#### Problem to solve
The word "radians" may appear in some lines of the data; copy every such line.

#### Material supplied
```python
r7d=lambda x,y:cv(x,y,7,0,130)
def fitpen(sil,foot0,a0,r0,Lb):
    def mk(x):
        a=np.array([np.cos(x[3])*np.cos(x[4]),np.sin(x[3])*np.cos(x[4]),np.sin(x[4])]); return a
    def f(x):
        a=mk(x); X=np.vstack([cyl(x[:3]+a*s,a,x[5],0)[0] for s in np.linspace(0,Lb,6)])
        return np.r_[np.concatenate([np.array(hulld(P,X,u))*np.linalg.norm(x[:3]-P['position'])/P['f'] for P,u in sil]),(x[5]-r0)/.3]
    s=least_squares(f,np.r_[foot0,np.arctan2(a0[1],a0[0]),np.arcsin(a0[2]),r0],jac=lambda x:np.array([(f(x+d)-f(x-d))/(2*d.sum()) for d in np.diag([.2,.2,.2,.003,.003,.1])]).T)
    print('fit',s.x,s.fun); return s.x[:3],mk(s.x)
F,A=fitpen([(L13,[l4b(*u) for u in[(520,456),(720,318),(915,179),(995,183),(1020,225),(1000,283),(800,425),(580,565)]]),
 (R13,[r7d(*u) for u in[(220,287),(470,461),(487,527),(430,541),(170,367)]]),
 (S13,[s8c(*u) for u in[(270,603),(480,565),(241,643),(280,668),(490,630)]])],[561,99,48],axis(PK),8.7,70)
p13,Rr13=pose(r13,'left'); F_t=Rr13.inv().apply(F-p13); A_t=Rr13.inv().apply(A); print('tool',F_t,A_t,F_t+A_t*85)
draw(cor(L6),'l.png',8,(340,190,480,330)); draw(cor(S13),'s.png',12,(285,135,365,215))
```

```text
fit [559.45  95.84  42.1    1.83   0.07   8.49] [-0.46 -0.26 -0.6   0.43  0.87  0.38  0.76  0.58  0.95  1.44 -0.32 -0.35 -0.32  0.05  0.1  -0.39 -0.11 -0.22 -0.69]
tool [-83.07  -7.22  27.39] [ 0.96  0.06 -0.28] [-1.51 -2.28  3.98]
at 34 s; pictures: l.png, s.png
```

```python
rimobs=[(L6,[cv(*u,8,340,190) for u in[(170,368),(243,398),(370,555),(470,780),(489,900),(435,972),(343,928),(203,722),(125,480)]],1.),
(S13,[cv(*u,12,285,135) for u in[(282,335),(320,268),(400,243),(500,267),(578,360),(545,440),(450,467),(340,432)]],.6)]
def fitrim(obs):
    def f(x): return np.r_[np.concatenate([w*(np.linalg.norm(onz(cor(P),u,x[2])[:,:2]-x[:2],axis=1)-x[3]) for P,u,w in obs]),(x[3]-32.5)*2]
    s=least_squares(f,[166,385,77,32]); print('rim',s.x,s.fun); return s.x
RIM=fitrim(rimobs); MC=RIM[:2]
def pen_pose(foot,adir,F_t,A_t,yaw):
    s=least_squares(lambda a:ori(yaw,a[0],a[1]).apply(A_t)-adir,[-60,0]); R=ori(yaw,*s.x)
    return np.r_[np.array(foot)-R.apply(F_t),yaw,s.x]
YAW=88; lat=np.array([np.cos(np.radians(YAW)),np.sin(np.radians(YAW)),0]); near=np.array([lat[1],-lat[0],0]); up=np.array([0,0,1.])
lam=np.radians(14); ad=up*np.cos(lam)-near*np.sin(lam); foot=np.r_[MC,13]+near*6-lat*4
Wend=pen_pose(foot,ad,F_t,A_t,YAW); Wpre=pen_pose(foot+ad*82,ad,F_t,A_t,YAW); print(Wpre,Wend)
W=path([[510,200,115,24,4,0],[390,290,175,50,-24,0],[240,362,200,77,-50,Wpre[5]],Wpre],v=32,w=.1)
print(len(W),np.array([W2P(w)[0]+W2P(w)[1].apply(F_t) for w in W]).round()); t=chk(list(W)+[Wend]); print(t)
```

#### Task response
YAW=88; lat=np.array([np.cos(np.radians(YAW)),np.sin(np.radians(YAW)),0]); near=np.array([lat[1],-lat[0],0]); up=np.array([0,0,1.])
lam=np.radians(14); ad=up*np.cos(lam)-near*np.sin(lam); foot=np.r_[MC,13]+near*6-lat*4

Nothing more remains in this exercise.